By JOHN FRIEDLEIN
FLINT HILL — Used to be, you could breeze past a McDonald’s window for a fried apple pie.
No more. The fast-food chain has been baking them for 16 years.
Daisy Knight, however, helped save the flaky dessert from extinction last week when the 101-year-old taught two generations of her relatives how to make them.
“We wanted her to pass that family tradition down to us,” granddaughter Melissa Hartmann said.
Knight’s pie-making skill is well-known. Way back when, her 10 children would jostle for position in line to make sure they got one. And fans would drive from as far away as Hodgenville when they were served at a biennial yard sale.
Knight charged $2. After working for the better part of two hours on their first batch, one of her students decided the price should have been higher.
“Have you ever heard the term, labor-intensive? That’s what this is,” Hartmann said.
Perhaps not to Knight, who, using a washboard, at one time scrubbed laundry for a dozen family members.
Knight on Wednesday calmly offered suggestions during the pie lesson in granddaughter Dianne Alvey’s kitchen, which is appointed with a country craft décor and overlooks her cattle and tobacco farm.
Roll the dough out thinner than a biscuit — and one crust at a time, Knight told blue-ribbon biscuit maker Alvey.
How about five pounds of sugar to cut the Granny Smiths’ tartness? Too much. How much then? “Make it to suit you.”
This isn’t an exact science.
Knight, a resident of Elizabethtown’s MorningView Gardens assisted living center, tested the consistency of the filling with a paring knife. Chunky applesauce was the goal.
After the apples were properly mashed and the crusts stuffed with filling, talk quieted a bit. The smell of fried dough filled the kitchen.
This was the hard part. Filling seeped through the top of the first pie.
“I know it’s not like yours, Mamaw,” Alvey said.
Knight’s are “picture perfect,” great-granddaughter Dana Sego said.
One of the students mentioned McDonald’s as a fallback, albeit a dated one.
Knight’s son, J.T., ate the first one in a bowl. (Less crumbly fried pies can be eaten with the hands.) He deemed it “pretty good,” but it could stand more filling. A cook threatened to hit him with a dough ball.

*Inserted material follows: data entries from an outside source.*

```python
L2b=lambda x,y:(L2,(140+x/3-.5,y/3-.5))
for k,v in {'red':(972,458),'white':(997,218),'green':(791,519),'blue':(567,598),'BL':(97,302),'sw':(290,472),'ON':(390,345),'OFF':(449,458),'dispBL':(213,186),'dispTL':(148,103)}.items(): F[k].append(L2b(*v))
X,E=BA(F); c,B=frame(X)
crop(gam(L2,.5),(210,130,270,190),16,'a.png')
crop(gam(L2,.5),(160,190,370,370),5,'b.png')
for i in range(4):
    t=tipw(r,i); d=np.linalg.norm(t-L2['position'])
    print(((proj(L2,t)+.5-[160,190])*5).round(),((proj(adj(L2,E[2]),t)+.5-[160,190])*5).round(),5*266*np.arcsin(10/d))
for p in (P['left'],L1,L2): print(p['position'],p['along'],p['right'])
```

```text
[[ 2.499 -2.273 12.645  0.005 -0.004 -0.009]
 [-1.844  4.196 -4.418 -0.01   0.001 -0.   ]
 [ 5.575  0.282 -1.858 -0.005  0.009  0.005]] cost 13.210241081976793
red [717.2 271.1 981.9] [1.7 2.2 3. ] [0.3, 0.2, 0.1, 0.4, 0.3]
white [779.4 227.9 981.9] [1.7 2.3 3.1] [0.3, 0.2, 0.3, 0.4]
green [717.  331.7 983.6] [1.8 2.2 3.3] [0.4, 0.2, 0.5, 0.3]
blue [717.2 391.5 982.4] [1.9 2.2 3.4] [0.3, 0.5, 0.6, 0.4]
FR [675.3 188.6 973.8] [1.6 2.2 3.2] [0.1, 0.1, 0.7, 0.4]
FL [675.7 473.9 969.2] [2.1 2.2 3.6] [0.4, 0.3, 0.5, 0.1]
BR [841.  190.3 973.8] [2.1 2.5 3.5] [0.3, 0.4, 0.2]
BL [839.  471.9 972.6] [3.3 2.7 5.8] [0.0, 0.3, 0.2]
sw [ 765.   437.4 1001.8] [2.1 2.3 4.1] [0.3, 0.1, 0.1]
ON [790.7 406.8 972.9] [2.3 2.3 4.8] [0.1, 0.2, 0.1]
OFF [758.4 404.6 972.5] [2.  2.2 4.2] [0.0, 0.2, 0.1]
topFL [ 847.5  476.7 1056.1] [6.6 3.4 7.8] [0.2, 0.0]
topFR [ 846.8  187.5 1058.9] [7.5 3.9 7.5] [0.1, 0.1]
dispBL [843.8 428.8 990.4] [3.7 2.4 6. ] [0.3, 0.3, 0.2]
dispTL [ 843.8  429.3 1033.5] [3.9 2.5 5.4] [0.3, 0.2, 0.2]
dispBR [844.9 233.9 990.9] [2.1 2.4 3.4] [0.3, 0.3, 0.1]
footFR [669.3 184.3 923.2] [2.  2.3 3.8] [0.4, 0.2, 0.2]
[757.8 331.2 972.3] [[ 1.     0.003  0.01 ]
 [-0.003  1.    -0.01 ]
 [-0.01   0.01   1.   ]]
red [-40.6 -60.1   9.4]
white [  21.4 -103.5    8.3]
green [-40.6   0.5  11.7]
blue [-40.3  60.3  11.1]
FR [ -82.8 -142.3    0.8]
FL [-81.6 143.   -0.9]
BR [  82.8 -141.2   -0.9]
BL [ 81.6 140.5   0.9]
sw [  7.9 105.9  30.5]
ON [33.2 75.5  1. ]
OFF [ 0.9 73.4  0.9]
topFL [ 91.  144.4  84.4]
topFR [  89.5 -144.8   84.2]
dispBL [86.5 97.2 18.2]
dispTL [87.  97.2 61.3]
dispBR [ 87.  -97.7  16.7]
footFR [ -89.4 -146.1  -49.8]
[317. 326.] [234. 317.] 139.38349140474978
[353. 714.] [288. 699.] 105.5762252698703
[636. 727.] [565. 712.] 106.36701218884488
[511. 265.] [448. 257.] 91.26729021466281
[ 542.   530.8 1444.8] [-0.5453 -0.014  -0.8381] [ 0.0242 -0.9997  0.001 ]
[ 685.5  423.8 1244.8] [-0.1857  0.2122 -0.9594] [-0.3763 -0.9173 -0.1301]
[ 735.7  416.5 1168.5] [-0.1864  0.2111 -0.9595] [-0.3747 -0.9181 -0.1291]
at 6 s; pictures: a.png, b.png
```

“We don’t know what we’re doing, but we’re learning,” Alvey said.
The omelet-sized fritters, though, improved with practice.
Now for the real test.
They handed one to Daisy Knight.
“That is pretty good,” she said.
John Friedlein can be reached at (270) 505-1746 or jfriedlein@ thenewsenterprise.com. His Stories from the Heartland column appears on Mondays.
John Friedlein can be reached at (270) 505-1746 or jfriedlein@ thenewsenterprise.com. His Stories from the Heartland column appears on Mondays.
Daisy Knight’s fried apple pie recipe
Submitted by granddaughter Melissa Hartman 10 large cooking apples ½ to 1 cup sugar 2-3 tablespoons cinnamon Biscuit dough Crisco (for frying pies) Peel and thinly slice apples into a large kettle or pan. Add 1 cup of water, more or less, and cook on stovetop until apples are soft. Use a potato masher or the back of a wooden spoon to get the apples to resemble chunky applesauce. Add ½ cup sugar at a time until apples are sweet enough. Also, add 2-3 tablespoons of cinnamon at this time. Using your favorite recipe for biscuits, thinly roll out the dough into an oval. Put a large spoonful of the cooked apples on half of the dough. Fold the other half of the dough, crimping the edges to form a tight seal. (It should look somewhat like a half moon.) Heat some Crisco in a skillet on medium heat. Gently place the pies into the pan. Fry on both sides, making sure each side is brown but not burned. Depending on size, this should make 8-10 pies. Practice makes perfect on these, so if they don't look "picture perfect" the first time, keep practicing. The results will be worth the effort.